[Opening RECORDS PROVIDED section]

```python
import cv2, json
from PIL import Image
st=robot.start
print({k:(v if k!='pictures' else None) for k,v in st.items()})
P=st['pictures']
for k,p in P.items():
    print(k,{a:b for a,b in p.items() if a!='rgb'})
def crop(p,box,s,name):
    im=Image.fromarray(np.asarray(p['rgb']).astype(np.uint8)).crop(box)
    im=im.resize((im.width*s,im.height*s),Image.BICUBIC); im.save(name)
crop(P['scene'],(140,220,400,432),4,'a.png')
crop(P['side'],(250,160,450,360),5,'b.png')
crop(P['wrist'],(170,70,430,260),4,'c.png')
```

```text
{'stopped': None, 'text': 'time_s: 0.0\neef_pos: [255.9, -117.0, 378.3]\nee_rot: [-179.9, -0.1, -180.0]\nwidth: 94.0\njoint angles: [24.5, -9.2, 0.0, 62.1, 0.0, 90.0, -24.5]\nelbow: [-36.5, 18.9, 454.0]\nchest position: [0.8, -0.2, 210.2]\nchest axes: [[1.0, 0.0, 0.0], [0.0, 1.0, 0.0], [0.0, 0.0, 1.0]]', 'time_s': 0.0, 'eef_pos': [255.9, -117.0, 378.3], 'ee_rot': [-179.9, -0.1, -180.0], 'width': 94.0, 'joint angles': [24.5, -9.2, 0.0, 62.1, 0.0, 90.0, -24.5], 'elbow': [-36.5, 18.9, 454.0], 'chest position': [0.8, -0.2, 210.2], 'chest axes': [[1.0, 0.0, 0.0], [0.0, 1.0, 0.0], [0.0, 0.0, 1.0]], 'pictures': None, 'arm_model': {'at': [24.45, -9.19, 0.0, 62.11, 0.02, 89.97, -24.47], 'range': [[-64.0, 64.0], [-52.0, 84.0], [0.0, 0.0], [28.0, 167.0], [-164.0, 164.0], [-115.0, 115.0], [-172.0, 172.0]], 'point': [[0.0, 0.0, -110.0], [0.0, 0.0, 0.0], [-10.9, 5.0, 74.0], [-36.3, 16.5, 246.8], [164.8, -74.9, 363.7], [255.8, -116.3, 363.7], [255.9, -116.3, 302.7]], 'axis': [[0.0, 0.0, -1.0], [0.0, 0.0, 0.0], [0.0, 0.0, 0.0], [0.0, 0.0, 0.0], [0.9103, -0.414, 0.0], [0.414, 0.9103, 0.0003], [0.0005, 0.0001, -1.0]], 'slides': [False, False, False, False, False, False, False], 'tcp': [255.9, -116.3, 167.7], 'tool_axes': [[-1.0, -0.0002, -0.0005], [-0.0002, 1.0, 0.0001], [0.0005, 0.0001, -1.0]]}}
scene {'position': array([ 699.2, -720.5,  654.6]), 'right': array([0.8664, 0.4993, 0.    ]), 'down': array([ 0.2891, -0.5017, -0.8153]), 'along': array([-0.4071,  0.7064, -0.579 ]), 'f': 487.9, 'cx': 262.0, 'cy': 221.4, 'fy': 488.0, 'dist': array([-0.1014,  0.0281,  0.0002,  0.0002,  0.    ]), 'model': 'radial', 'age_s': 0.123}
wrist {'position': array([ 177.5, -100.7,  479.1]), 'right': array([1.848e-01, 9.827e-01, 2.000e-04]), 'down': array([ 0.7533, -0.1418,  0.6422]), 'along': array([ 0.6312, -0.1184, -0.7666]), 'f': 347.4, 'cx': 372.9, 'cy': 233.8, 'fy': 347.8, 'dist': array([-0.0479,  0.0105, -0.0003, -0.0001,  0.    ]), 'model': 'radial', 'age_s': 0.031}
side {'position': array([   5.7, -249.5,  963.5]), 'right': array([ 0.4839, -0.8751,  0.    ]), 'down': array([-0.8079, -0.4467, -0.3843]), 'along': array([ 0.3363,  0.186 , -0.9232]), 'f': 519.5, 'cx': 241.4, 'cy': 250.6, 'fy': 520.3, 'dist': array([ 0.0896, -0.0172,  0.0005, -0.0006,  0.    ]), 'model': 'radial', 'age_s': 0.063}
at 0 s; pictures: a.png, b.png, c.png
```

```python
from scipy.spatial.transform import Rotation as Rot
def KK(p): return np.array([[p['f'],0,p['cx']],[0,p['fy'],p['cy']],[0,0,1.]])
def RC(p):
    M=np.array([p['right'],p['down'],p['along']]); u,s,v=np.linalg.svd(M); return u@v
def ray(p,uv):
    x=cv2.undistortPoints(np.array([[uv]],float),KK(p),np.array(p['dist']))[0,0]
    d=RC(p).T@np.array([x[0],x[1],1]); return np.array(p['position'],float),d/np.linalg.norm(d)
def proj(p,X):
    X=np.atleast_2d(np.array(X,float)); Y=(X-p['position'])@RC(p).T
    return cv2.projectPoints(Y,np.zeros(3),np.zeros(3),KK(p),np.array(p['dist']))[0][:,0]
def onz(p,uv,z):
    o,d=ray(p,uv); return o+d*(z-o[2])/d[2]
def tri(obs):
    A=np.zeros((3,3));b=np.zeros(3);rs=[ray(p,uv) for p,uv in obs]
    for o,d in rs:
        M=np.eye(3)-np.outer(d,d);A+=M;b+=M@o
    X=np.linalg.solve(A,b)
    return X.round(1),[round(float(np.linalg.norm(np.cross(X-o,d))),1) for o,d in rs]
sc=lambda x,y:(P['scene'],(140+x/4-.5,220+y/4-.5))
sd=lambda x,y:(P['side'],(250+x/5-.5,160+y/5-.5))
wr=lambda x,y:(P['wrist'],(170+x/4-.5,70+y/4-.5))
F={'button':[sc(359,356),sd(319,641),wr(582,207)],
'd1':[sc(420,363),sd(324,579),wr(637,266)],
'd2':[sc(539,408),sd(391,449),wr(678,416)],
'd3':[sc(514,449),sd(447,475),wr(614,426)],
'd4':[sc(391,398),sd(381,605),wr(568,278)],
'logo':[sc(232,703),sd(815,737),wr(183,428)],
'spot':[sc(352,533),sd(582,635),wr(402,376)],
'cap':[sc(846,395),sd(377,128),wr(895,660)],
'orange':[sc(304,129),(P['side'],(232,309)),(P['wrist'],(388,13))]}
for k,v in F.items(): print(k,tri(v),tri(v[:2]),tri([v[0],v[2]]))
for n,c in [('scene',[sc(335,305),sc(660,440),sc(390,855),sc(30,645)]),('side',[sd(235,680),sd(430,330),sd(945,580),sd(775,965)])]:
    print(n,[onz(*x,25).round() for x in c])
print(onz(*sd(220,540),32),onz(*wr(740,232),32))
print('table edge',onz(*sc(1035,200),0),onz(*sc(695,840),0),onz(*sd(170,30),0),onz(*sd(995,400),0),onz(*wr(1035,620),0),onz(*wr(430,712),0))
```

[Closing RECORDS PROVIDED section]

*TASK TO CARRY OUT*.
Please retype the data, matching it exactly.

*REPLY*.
```python
import cv2, json
from PIL import Image
st=robot.start
print({k:(v if k!='pictures' else None) for k,v in st.items()})
P=st['pictures']
for k,p in P.items():
    print(k,{a:b for a,b in p.items() if a!='rgb'})
def crop(p,box,s,name):
    im=Image.fromarray(np.asarray(p['rgb']).astype(np.uint8)).crop(box)
    im=im.resize((im.width*s,im.height*s),Image.BICUBIC); im.save(name)
crop(P['scene'],(140,220,400,432),4,'a.png')
crop(P['side'],(250,160,450,360),5,'b.png')
crop(P['wrist'],(170,70,430,260),4,'c.png')
```

```text
{'stopped': None, 'text': 'time_s: 0.0\neef_pos: [255.9, -117.0, 378.3]\nee_rot: [-179.9, -0.1, -180.0]\nwidth: 94.0\njoint angles: [24.5, -9.2, 0.0, 62.1, 0.0, 90.0, -24.5]\nelbow: [-36.5, 18.9, 454.0]\nchest position: [0.8, -0.2, 210.2]\nchest axes: [[1.0, 0.0, 0.0], [0.0, 1.0, 0.0], [0.0, 0.0, 1.0]]', 'time_s': 0.0, 'eef_pos': [255.9, -117.0, 378.3], 'ee_rot': [-179.9, -0.1, -180.0], 'width': 94.0, 'joint angles': [24.5, -9.2, 0.0, 62.1, 0.0, 90.0, -24.5], 'elbow': [-36.5, 18.9, 454.0], 'chest position': [0.8, -0.2, 210.2], 'chest axes': [[1.0, 0.0, 0.0], [0.0, 1.0, 0.0], [0.0, 0.0, 1.0]], 'pictures': None, 'arm_model': {'at': [24.45, -9.19, 0.0, 62.11, 0.02, 89.97, -24.47], 'range': [[-64.0, 64.0], [-52.0, 84.0], [0.0, 0.0], [28.0, 167.0], [-164.0, 164.0], [-115.0, 115.0], [-172.0, 172.0]], 'point': [[0.0, 0.0, -110.0], [0.0, 0.0, 0.0], [-10.9, 5.0, 74.0], [-36.3, 16.5, 246.8], [164.8, -74.9, 363.7], [255.8, -116.3, 363.7], [255.9, -116.3, 302.7]], 'axis': [[0.0, 0.0, -1.0], [0.0, 0.0, 0.0], [0.0, 0.0, 0.0], [0.0, 0.0, 0.0], [0.9103, -0.414, 0.0], [0.414, 0.9103, 0.0003], [0.0005, 0.0001, -1.0]], 'slides': [False, False, False, False, False, False, False], 'tcp': [255.9, -116.3, 167.7], 'tool_axes': [[-1.0, -0.0002, -0.0005], [-0.0002, 1.0, 0.0001], [0.0005, 0.0001, -1.0]]}}
scene {'position': array([ 699.2, -720.5,  654.6]), 'right': array([0.8664, 0.4993, 0.    ]), 'down': array([ 0.2891, -0.5017, -0.8153]), 'along': array([-0.4071,  0.7064, -0.579 ]), 'f': 487.9, 'cx': 262.0, 'cy': 221.4, 'fy': 488.0, 'dist': array([-0.1014,  0.0281,  0.0002,  0.0002,  0.    ]), 'model': 'radial', 'age_s': 0.123}
wrist {'position': array([ 177.5, -100.7,  479.1]), 'right': array([1.848e-01, 9.827e-01, 2.000e-04]), 'down': array([ 0.7533, -0.1418,  0.6422]), 'along': array([ 0.6312, -0.1184, -0.7666]), 'f': 347.4, 'cx': 372.9, 'cy': 233.8, 'fy': 347.8, 'dist': array([-0.0479,  0.0105, -0.0003, -0.0001,  0.    ]), 'model': 'radial', 'age_s': 0.031}
side {'position': array([   5.7, -249.5,  963.5]), 'right': array([ 0.4839, -0.8751,  0.    ]), 'down': array([-0.8079, -0.4467, -0.3843]), 'along': array([ 0.3363,  0.186 , -0.9232]), 'f': 519.5, 'cx': 241.4, 'cy': 250.6, 'fy': 520.3, 'dist': array([ 0.0896, -0.0172,  0.0005, -0.0006,  0.    ]), 'model': 'radial', 'age_s': 0.063}
at 0 s; pictures: a.png, b.png, c.png
```

```python
from scipy.spatial.transform import Rotation as Rot
def KK(p): return np.array([[p['f'],0,p['cx']],[0,p['fy'],p['cy']],[0,0,1.]])
def RC(p):
    M=np.array([p['right'],p['down'],p['along']]); u,s,v=np.linalg.svd(M); return u@v
def ray(p,uv):
    x=cv2.undistortPoints(np.array([[uv]],float),KK(p),np.array(p['dist']))[0,0]
    d=RC(p).T@np.array([x[0],x[1],1]); return np.array(p['position'],float),d/np.linalg.norm(d)
def proj(p,X):
    X=np.atleast_2d(np.array(X,float)); Y=(X-p['position'])@RC(p).T
    return cv2.projectPoints(Y,np.zeros(3),np.zeros(3),KK(p),np.array(p['dist']))[0][:,0]
def onz(p,uv,z):
    o,d=ray(p,uv); return o+d*(z-o[2])/d[2]
def tri(obs):
    A=np.zeros((3,3));b=np.zeros(3);rs=[ray(p,uv) for p,uv in obs]
    for o,d in rs:
        M=np.eye(3)-np.outer(d,d);A+=M;b+=M@o
    X=np.linalg.solve(A,b)
    return X.round(1),[round(float(np.linalg.norm(np.cross(X-o,d))),1) for o,d in rs]
sc=lambda x,y:(P['scene'],(140+x/4-.5,220+y/4-.5))
sd=lambda x,y:(P['side'],(250+x/5-.5,160+y/5-.5))
wr=lambda x,y:(P['wrist'],(170+x/4-.5,70+y/4-.5))
F={'button':[sc(359,356),sd(319,641),wr(582,207)],
'd1':[sc(420,363),sd(324,579),wr(637,266)],
'd2':[sc(539,408),sd(391,449),wr(678,416)],
'd3':[sc(514,449),sd(447,475),wr(614,426)],
'd4':[sc(391,398),sd(381,605),wr(568,278)],
'logo':[sc(232,703),sd(815,737),wr(183,428)],
'spot':[sc(352,533),sd(582,635),wr(402,376)],
'cap':[sc(846,395),sd(377,128),wr(895,660)],
'orange':[sc(304,129),(P['side'],(232,309)),(P['wrist'],(388,13))]}
for k,v in F.items(): print(k,tri(v),tri(v[:2]),tri([v[0],v[2]]))
for n,c in [('scene',[sc(335,305),sc(660,440),sc(390,855),sc(30,645)]),('side',[sd(235,680),sd(430,330),sd(945,580),sd(775,965)])]:
    print(n,[onz(*x,25).round() for x in c])
print(onz(*sd(220,540),32),onz(*wr(740,232),32))
print('table edge',onz(*sc(1035,200),0),onz(*sc(695,840),0),onz(*sd(170,30),0),onz(*sd(995,400),0),onz(*wr(1035,620),0),onz(*wr(430,712),0))
```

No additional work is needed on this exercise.